Melting Arctic Waking Dormant Diseases

November 18, 2019

Above – Anthrax from melting permafrost.

Below, exotic viruses spreading in newly opened waterways.

Science Daily:

Scientists have linked the decline in Arctic sea ice to the emergence of a deadly virus that could threaten marine mammals in the North Pacific, according to a study from the University of California, Davis.

Phocine distemper virus (PDV), a pathogen responsible for killing thousands of European harbor seals in the North Atlantic in 2002, was identified in northern sea otters in Alaska in 2004, raising questions about when and how the virus reached them.

The 15-year study, published today in the journal Scientific Reports, highlights how the radical reshaping of historic sea ice may have opened pathways for contact between Arctic and sub-Arctic seals that was previously impossible. This allowed for the virus’ introduction into the Northern Pacific Ocean.

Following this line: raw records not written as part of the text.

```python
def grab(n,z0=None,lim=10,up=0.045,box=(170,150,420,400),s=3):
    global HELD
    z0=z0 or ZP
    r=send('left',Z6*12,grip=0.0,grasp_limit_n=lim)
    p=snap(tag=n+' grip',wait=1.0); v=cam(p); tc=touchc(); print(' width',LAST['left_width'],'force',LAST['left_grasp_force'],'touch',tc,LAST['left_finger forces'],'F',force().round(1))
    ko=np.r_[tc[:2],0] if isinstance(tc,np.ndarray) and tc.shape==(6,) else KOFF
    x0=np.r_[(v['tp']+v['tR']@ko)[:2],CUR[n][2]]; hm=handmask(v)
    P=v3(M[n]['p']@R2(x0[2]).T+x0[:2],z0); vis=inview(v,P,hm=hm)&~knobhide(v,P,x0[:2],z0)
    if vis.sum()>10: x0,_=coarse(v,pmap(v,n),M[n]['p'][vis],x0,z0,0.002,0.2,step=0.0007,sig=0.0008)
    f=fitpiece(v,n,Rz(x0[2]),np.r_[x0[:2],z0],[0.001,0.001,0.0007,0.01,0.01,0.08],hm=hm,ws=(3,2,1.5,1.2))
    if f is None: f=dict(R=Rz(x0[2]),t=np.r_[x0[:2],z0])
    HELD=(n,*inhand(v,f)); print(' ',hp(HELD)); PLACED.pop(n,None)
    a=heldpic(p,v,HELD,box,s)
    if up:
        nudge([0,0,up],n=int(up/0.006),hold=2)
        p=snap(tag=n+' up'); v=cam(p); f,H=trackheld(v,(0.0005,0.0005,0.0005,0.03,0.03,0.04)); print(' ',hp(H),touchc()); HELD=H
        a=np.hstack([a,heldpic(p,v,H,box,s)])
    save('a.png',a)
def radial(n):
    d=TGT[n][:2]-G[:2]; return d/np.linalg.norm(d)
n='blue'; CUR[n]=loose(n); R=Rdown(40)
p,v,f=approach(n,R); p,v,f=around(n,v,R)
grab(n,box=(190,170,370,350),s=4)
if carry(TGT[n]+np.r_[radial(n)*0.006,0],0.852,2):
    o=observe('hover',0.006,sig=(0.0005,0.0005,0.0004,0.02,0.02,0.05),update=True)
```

“The loss of sea ice is leading marine wildlife to seek and forage in new habitats and removing that physical barrier, allowing for new pathways for them to move,” said corresponding author Tracey Goldstein, associate director of the One Health Institute at the UC Davis School of Veterinary Medicine. “As animals move and come in contact with other species, they carry opportunities to introduce and transmit new infectious disease, with potentially devastating impacts.”

Here, Dr. David Barber describes invasive algae moving into newly hospitable arctic environments.


Researchers sampled marine mammals for phocine distemper virus exposure and infection from 2001-2016. Sampled mammals included ice-associated seals, northern fur seals, Steller sea lions and northern sea otters from Southeast Alaska to Russia along the Aleutian Islands and the Bering, Chukchi and Beaufort seas.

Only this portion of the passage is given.